Продолжаю сравнивать рецензии:
«Чацкий наивно и как-то особенно нелепо (ибо это художественно неоправданно) выведен в собрании кружка «Зеленой лампы», где пылко риторические юноши читают по бумажке ни к селу ни к городу гражданские стихи Пушкина и Рылеева» (Д. Тальников).
Юрий Соболев в вышеупомянутой рецензии отмечает «декламирование стихов Рылеева» как интересную режиссерскую находку.
Критик С. Хромов в газете «Читатель и писатель» называет эту сцену «неприличной безвкусицей», а профессор Н. К. Пиксанов при общем, скорее, отрицательном отношении к спектаклю пишет: «Лично я нахожу, что некоторые нововведения очень удачны, например, — комната, где молодежь читает революционные стихи».
Подобные «параллели» можно было бы продолжать бесконечно.
Как мы видим, один и тот же эпизод вызывал самые противоположные (и притом — крайние!) оценки. Это не случайно и характерно для всей критической прессы о спектаклях Мейерхольда. Своими пиками критики поражали не Мейерхольда, а друг друга. Наиболее яростный, непримиримый и последовательный отрицатель Мейерхольда критик Д. Тальников впоследствии в статье об одном из позднейших спектаклей Мейерхольда сделал такое признание: «В лучших спектаклях мейерхольдовского театра обычно так бывает, что сначала борешься с Мейерхольдом, целиком не принимаешь его — видишь огромнейшие провалы и несуразности, ощущаешь некоторую формалистическую и эстетическую пряность — вторую его неотъемлемую природу, — потом начинаешь в чем-то уступать и уходишь под некоторой большей или меньшей властью того целого, что им сделано, того особого мира, который им создан…».
Процесс, описанный Д. Тальниковым, заметен наглядно, если сравнить первые рецензии на премьеру с позднейшими упоминаниями о спектакле в обзорах работ Мейерхольда, и разительно ярко — в рецензиях на возобновление спектакля в новой режиссерской редакции 1935 года, почти сплошь востороженных (как, например, статьи И. Эренбурга в «Известиях» и Д. Мирского в «Литературной газете»).

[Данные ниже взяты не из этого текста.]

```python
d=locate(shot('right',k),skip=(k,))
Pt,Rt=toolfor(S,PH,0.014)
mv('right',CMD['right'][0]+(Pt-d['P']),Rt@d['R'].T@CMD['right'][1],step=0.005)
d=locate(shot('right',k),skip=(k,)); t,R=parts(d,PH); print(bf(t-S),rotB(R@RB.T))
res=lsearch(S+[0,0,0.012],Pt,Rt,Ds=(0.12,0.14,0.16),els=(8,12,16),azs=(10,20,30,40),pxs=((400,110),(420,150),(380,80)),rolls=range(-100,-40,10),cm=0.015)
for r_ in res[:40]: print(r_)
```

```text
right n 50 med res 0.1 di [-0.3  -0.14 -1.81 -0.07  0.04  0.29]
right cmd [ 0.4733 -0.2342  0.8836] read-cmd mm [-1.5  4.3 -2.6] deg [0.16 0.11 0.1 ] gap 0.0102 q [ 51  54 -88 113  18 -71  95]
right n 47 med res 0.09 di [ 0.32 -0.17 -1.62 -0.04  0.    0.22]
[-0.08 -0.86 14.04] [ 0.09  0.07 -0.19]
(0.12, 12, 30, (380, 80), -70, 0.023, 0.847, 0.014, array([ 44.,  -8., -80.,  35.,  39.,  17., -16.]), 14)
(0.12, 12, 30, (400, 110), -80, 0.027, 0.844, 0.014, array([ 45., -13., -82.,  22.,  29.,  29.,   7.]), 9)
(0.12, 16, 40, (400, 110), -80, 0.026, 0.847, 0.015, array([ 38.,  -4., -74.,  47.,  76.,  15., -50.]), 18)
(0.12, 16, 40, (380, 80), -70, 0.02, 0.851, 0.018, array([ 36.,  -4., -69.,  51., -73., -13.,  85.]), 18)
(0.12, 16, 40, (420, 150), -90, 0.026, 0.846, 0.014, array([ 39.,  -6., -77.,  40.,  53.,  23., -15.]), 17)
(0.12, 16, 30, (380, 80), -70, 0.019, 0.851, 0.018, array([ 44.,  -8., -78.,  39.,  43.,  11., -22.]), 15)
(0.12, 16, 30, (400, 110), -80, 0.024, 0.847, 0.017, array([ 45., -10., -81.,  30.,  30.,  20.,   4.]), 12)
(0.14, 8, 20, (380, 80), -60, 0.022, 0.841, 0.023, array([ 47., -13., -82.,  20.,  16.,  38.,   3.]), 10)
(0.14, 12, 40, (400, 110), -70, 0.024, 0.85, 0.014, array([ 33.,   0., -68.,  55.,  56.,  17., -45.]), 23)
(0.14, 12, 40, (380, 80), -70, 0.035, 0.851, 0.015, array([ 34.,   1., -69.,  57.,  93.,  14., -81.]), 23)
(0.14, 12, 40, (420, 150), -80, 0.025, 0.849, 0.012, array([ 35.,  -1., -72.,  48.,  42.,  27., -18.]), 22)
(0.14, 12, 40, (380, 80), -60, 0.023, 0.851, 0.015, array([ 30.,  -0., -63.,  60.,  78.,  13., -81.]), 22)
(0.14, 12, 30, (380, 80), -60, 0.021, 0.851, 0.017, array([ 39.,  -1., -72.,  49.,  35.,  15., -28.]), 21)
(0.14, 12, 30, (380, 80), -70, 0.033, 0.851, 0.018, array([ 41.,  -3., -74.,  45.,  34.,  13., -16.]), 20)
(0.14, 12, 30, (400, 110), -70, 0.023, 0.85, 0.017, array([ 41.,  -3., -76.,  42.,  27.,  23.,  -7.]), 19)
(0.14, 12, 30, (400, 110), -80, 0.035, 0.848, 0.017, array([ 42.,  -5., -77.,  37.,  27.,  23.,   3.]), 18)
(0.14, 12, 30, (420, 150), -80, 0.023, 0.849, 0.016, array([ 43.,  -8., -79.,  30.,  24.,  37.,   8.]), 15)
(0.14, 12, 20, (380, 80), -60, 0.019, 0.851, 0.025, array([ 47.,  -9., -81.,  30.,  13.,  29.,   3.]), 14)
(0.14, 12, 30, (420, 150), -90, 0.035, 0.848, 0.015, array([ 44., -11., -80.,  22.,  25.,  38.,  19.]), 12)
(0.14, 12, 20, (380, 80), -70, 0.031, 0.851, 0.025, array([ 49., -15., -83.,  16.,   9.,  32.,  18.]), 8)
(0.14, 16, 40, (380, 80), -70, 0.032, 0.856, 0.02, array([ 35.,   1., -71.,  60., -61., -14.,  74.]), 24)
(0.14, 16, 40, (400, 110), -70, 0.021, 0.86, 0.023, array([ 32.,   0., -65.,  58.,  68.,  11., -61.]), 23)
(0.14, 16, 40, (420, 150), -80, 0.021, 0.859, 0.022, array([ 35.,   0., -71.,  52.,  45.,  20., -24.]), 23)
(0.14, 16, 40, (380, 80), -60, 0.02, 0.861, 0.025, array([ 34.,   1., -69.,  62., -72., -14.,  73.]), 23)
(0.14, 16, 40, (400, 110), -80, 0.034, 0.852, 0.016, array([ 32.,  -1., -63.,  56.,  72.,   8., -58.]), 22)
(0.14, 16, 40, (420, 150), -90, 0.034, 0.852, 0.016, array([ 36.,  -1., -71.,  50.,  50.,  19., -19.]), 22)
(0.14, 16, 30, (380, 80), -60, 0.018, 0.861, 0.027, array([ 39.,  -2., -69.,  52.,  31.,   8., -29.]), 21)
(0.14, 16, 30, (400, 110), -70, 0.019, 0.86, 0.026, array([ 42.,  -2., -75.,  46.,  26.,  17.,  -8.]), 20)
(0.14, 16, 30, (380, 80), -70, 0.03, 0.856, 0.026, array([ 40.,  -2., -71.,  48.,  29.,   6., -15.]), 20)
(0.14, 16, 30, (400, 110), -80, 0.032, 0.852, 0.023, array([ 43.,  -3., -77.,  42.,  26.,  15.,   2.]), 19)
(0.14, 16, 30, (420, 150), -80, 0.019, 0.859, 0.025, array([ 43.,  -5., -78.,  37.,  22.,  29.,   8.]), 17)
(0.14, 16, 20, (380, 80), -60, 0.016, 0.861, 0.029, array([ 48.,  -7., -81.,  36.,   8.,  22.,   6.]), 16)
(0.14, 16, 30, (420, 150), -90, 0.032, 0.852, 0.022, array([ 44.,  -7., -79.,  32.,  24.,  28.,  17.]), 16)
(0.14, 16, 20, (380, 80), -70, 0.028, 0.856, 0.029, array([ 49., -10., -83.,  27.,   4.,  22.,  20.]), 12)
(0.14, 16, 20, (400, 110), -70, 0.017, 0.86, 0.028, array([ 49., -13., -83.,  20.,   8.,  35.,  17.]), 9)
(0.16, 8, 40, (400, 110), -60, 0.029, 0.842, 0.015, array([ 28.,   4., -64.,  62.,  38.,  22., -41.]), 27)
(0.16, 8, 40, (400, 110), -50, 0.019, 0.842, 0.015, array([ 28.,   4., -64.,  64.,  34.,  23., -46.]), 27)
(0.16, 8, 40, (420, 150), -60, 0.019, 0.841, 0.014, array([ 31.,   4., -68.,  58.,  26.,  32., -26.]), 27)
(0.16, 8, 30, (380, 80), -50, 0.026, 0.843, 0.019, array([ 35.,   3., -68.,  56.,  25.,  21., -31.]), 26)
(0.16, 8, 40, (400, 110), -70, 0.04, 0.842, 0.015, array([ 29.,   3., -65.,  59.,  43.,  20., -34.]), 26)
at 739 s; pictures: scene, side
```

Дружное неприятие премьеры 1928 года критикой помимо прочего объяснялось также простым, но роковым для успеха спектакля фактом — он был выпущен сырым и недоработанным. И не все рецензенты сумели отделить издержки недоработки от замысла. Случилось так, что «конструктивное» (как говорили тогда) оформление спектакля, привлекательное в эскизах и чертежах, произвело на самих создателей спектакля противоположное впечатление, будучи сооружено на сцене. К тому же оно было поставлено с опозданием, почти к началу генеральных репетиций, что сделало невозможными переделки. В конструкции не было образа фамусовского дома, по своей фактуре она никак не связывалась с эпохой (в противоположность фанере, отделанной под красное дерево в «Ревизоре»), она была громоздкой и неудобной для мизансцен уже поставленного в условных выгородках спектакля. «Мы все схватились за голову», — вспоминает режиссер-лаборант Локшина. На последних прогонах и даже на генеральных перестраивались мизансцены. Это сообщило многим актерам состояние неуверенности в своем сценическом поведении, и это настроение не могло не передаться в зрительный зал. Отдельные части «конструкции» так и остались игрово неиспользованными и стояли на сцене парадоксальным воплощением тезиса «отрицание отрицания». Смысл всякой конструкции в противопоставлении принципа целесообразности и тектоничности принципу декоративности. Годы увлечения «конструктивным оформлением» приучили зрителей, что на сцене должно находиться только то, что нужно актерам, а здесь по бокам возвышались огромные лестницы и балконы, почти не использованные в построении мизансцен.